The street fell silent except for the groans of those recovering from the pepper spray. Everyone stood staring at the package carrying the precious vials of H1N1 vaccine. Then, someone from the anti American crowd made a move for the vaccine and all heck broke loose. Everyone rushed to get their hands on the vials. Fists flew, hair was pulled, noses bloodied. The Constables sprang into action and emptied their cans of pepper spray to no affect. For awhile it seemed Cloverdale was doomed to descend into the abyss of chaos and anarchy. Many onlookers thought it was the end of civilization as they had known it.

The sound of a playground whistle rang over the assembly. The fighting slowed to a stop. Everyone in the gathering recognized that sound. It sent chills up their spines. Mrs. Tulla Trish, Confederacy Elementary's 83 year old former school headmistress, descended the steps of her modest two bedroom bungalow. She was blowing the very same whistle used to get her student's attention throughout her fifty years of teaching the children of Cloverdale, many of whom were present in the crowd.

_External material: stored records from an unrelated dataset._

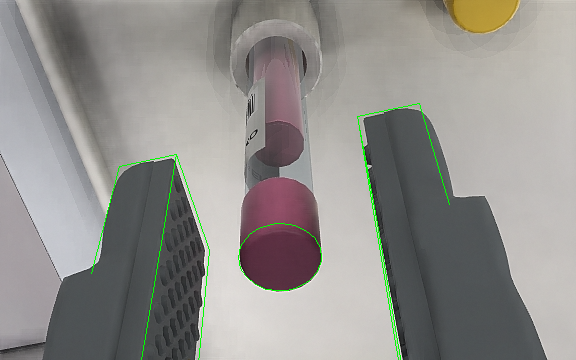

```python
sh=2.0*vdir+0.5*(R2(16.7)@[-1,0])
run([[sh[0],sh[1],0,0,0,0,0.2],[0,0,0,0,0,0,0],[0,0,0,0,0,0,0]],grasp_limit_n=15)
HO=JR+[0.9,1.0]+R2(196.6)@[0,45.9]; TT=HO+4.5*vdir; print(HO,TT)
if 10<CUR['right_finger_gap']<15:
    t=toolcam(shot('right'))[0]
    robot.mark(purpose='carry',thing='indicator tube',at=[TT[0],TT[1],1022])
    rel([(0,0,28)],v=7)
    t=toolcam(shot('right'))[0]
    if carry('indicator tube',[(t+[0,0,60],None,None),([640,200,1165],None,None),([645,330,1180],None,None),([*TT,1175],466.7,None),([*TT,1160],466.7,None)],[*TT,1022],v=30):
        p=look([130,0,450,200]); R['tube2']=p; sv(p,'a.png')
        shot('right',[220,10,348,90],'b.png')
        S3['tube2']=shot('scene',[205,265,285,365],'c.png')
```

“Shame on you all. Shame!” she shouted at the top of her 83 year old lungs. She hobbled her way into the street and pushed everyone back with the end of her cane. The crowd opened, freeing the disheveled constables.
“Move along, move along,” she warned. The constables picked up what was left of the package and ran for the village office. Mrs. Trish stayed behind with cane held high threatening to thump anyone that followed.

The demonstration was over. The vaccine was delivered. The following day it was administered to the children of Cloverdale at school. Mrs. Tulla Trish was honored as a hero by the parents of Cloverdale and vilified as a villain by the children on the receiving end of the needle. It appeared old Dr. Plopman’s hands aren’t as steady as they once were.